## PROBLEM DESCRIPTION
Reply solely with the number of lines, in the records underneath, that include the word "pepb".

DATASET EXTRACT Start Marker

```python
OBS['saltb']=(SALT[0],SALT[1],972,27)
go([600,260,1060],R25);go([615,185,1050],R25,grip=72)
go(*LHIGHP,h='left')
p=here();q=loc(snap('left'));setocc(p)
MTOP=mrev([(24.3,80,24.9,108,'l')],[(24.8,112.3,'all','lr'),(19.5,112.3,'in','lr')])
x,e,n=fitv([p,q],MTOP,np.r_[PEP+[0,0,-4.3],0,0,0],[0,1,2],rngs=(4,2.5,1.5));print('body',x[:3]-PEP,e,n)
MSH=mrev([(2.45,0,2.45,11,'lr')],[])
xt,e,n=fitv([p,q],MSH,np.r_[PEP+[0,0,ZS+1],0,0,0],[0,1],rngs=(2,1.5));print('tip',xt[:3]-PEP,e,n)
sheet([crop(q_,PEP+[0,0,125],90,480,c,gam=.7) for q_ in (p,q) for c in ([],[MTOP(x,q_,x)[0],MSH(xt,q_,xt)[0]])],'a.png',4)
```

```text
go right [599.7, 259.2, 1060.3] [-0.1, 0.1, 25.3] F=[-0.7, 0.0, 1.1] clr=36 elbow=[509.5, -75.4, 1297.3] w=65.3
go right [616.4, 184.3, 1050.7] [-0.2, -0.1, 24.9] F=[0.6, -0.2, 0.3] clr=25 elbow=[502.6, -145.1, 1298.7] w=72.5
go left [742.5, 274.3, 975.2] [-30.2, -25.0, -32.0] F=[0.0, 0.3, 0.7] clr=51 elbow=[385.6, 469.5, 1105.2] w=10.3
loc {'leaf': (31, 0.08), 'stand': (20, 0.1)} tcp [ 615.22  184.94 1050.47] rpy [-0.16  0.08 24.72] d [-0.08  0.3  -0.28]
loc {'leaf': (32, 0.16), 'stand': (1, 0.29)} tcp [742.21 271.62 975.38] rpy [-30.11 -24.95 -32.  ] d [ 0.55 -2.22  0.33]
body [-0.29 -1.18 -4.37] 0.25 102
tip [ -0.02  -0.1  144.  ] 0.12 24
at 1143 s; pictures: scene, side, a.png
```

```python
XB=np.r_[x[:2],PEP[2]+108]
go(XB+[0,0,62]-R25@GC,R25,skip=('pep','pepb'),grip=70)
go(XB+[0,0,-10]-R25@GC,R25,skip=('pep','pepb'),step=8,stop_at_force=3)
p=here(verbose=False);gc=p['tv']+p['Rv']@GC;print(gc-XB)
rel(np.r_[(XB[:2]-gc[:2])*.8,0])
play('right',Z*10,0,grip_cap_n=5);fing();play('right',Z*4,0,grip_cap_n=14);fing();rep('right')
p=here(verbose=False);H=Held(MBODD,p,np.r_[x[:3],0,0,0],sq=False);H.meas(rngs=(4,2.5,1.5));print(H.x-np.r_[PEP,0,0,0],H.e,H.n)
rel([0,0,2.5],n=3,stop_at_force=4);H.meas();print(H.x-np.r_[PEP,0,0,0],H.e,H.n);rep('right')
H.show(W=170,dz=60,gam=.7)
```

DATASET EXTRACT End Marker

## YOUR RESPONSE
2